— Нужна санкция штаба фронта, — напомнил Лобачев.

— К утру санкция будет, — пообещал Шалин и объяснил Малышеву: — Взамен линий связи, перехваченных немцами, связисты сейчас прокладывают обходную — через дорогобужские леса.

— Сделайте запрос по радиотелеграфу, — приказал Шалину Лукин и подписался под приказом. Передавая бумагу на подпись генералу Лобачеву, Лукин сказал стоявшим рядом Малышеву и начальнику инженерной службы армии: — Заложите в фермы взрывчатку и подготовьте все к взрыву. В случае опасности звоните мне… Пока штаб фронта не даст «добро», эта бумажка не имеет силы. — Он указал пальцем на приказ, который уже подписал и Шалин. — Даем вам ее, как говорят, авансом, на аварийный случай…

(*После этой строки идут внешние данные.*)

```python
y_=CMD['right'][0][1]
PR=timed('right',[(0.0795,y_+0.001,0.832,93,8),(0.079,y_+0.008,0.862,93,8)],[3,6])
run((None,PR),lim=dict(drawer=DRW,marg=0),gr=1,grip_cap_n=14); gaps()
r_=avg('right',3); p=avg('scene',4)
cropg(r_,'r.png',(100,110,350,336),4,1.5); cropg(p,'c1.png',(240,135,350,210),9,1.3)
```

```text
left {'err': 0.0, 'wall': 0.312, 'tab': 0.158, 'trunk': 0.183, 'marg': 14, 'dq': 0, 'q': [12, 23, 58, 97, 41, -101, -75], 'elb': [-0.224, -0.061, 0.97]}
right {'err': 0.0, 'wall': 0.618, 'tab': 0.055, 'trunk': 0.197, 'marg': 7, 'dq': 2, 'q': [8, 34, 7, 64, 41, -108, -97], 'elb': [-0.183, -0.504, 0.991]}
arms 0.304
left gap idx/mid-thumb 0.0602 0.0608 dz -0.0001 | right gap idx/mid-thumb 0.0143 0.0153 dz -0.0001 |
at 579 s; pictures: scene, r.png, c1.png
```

Южную часть Смоленска пришлось оставить. По мостам устремились в Заднепровье госпитальные машины с ранеными, врачами, медсестрами, эвакуировались «обитатели» Лопатинского сада — руководители областного комитета партии, облисполкома, районов города.

На одном из мостов собрался «летучий» военный совет: раненый осколком в висок полковник Малышев, первый секретарь обкома Попов, председатель облисполкома, начальник управления НКВД области… Решали единственный вопрос: взрывать или не взрывать мосты. Все сходились на том, что надо взрывать. Но связи со штабом 16-й армии не было (…). Через два дня после того как мосты были взорваны, в расположении войск 16-й армии, пытавшейся всеми силами отбить у немцев Смоленск, приземлился самолет, а в нем представитель военной прокуратуры Западного фронта с ордером на арест полковника Малышева Петра Федоровича…»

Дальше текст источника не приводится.